Cash Flow Operating cash flow is generally healthy and has improved over the period, though it can swing from year to year. The standout feature is consistently negative free cash flow, driven by very large capital spending on the grid, clean energy infrastructure, and reliability upgrades. This means the company regularly spends more on long‑term projects than it generates in cash each year, and bridges that gap through borrowing and other financing. This pattern is normal for a regulated utility in a major transition phase, but it does reinforce the company’s dependence on capital markets and regulatory support to sustain its investment program.


Competitive Edge

Competitive Edge Con Edison enjoys a strong competitive position as a regulated monopoly provider of electricity, gas, and steam in New York City and nearby areas. Its franchise territory is dense, economically important, and very difficult for any competitor to enter, given the massive infrastructure already in place and the regulatory barriers. The company’s scale, long operating history, and deep local relationships create a durable moat. The main counterbalance to this strength is regulatory risk: earnings and returns are closely tied to decisions by state regulators and policymakers, especially as climate and affordability goals evolve.


Innovation and R&D

Innovation and R&D Innovation for Con Edison is less about flashy new products and more about modernizing the grid and supporting the clean energy transition.
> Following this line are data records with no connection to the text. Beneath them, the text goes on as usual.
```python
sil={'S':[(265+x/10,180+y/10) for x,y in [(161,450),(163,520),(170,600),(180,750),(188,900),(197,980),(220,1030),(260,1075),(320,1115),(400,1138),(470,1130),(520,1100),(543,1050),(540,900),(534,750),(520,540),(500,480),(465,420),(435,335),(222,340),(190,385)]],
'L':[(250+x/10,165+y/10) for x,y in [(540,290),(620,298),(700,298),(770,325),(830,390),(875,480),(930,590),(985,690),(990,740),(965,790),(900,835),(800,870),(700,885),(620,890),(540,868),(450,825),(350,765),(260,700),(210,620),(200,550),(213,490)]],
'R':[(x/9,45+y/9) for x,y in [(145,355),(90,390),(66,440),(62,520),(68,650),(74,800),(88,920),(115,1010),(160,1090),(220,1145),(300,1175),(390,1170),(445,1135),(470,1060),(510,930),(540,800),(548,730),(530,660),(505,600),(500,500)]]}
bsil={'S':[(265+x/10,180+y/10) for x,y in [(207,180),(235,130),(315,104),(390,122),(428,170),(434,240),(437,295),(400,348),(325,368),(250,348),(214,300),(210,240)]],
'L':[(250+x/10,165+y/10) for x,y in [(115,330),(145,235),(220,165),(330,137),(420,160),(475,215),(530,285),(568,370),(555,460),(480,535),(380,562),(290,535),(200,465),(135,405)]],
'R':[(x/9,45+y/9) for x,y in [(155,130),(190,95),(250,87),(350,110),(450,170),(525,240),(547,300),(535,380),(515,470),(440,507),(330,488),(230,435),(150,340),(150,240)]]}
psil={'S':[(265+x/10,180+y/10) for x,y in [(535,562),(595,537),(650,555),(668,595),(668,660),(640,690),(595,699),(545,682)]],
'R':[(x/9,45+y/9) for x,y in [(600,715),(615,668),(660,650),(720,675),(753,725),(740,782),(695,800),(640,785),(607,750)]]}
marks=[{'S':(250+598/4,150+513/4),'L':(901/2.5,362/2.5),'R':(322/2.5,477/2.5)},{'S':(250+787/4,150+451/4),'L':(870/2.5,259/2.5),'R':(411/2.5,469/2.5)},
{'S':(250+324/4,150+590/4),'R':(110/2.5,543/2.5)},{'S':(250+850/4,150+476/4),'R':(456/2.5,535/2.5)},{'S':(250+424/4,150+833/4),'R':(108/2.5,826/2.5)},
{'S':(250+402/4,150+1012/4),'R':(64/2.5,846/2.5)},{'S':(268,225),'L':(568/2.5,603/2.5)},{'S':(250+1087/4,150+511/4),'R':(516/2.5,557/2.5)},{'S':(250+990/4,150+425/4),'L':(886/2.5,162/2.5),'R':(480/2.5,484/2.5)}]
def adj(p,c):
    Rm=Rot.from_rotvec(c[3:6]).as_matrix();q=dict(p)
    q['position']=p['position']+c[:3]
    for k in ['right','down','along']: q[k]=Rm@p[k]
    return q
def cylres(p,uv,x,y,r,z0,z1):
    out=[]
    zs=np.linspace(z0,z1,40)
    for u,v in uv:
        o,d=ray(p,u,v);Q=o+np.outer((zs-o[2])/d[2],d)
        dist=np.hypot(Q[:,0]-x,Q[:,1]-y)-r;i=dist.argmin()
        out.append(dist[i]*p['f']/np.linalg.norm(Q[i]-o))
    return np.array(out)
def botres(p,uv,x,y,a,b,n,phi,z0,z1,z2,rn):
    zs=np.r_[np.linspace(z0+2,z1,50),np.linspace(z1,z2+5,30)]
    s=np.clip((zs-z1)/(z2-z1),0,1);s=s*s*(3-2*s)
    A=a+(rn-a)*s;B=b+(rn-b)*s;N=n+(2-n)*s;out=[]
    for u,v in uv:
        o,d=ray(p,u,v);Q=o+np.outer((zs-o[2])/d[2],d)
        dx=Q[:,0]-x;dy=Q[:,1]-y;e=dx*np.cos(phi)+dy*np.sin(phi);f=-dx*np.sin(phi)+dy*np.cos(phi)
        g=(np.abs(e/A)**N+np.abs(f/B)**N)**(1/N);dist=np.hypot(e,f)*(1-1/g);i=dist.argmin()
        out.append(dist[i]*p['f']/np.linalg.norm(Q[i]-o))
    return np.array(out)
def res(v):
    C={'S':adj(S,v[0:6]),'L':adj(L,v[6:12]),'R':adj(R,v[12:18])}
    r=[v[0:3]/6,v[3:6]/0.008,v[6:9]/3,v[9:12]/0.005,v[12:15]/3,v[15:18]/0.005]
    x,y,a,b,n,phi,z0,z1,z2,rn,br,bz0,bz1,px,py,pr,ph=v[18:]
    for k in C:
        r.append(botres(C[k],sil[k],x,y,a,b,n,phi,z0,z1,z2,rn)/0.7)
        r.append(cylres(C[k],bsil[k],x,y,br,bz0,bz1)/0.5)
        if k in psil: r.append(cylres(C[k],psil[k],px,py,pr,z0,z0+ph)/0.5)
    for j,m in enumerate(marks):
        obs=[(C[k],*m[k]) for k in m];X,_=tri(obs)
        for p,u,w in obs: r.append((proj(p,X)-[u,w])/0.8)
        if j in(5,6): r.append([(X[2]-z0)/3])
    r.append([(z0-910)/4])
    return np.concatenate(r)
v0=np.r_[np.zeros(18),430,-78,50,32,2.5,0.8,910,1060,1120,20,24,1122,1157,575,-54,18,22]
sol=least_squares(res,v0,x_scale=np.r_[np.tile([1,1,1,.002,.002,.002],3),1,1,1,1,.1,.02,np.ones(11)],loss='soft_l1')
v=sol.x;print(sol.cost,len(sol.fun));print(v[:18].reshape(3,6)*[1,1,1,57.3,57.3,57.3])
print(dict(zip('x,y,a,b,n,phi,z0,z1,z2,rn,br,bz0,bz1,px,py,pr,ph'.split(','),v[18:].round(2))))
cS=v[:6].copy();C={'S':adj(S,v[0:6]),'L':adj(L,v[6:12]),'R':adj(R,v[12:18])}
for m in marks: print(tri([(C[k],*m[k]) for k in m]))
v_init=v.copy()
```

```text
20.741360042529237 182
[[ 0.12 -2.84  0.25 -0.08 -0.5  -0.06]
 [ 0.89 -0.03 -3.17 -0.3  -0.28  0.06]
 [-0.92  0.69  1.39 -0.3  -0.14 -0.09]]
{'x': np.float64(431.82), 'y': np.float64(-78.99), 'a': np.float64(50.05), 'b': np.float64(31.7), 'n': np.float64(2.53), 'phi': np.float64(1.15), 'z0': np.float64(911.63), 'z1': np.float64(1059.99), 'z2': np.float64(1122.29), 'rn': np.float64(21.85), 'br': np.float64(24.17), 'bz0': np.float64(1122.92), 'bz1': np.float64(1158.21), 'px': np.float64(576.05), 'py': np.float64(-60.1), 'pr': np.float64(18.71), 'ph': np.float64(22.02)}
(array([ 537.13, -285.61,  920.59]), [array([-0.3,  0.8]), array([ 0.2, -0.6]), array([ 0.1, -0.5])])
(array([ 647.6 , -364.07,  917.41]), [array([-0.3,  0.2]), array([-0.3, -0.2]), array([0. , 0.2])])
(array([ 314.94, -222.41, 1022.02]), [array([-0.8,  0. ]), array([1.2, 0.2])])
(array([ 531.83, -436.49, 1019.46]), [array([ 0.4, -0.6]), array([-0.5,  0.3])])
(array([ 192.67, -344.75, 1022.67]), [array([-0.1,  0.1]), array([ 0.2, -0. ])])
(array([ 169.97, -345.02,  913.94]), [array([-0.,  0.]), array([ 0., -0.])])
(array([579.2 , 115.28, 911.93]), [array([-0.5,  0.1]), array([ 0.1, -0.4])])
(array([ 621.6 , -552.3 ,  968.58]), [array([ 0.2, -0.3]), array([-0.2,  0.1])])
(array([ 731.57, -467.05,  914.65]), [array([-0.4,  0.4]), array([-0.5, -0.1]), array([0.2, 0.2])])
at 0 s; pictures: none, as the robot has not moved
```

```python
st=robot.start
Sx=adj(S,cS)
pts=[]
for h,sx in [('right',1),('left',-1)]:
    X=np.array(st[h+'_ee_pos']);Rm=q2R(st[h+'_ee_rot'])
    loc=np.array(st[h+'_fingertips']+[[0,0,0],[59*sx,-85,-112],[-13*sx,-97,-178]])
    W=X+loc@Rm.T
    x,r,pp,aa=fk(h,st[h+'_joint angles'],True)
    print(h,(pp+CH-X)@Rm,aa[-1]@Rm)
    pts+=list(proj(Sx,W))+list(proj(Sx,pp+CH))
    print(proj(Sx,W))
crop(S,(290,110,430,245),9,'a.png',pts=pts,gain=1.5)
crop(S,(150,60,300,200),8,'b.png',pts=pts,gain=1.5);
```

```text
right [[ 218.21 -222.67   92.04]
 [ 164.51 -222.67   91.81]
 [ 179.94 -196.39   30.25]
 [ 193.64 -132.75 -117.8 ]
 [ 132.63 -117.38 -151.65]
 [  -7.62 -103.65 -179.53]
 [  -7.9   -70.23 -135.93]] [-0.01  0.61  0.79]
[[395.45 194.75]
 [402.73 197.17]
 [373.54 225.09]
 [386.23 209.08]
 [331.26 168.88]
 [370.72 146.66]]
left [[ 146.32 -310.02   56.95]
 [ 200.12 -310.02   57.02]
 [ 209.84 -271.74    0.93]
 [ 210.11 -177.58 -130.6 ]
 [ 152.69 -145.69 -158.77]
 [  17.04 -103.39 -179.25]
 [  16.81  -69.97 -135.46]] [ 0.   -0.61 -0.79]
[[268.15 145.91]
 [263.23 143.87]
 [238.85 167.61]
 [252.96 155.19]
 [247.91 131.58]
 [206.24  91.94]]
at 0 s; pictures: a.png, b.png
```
The company is rolling out smart meters, investing in battery storage, and helping build out electric vehicle charging networks. It also has unique capabilities in steam and thermal networks and is exploring geothermal solutions, which could matter more as building decarbonization accelerates. Work on offshore wind connections, advanced grid analytics, and climate resilience projects shows a clear push to future‑proof its infrastructure. While this is capital‑intensive, it positions the company to remain relevant and aligned with New York’s aggressive climate policies.


Summary

Con Edison looks like a classic, mature regulated utility: stable revenues, fairly predictable operating profits, and a very large, debt‑heavy asset base. Earnings have some year‑to‑year noise, but the underlying business is steady and anchored in a monopoly service territory. The big story is capital spending—substantial, ongoing investments in modernization, clean energy integration, and resilience are weighing on free cash flow but also shaping the company’s future role in New York’s energy system. Key uncertainties revolve around regulation, cost recovery for these investments, and the pace of the clean energy transition. For observers, ED represents a long‑established utility navigating a demanding but opportunity‑rich shift toward a lower‑carbon, more digital grid.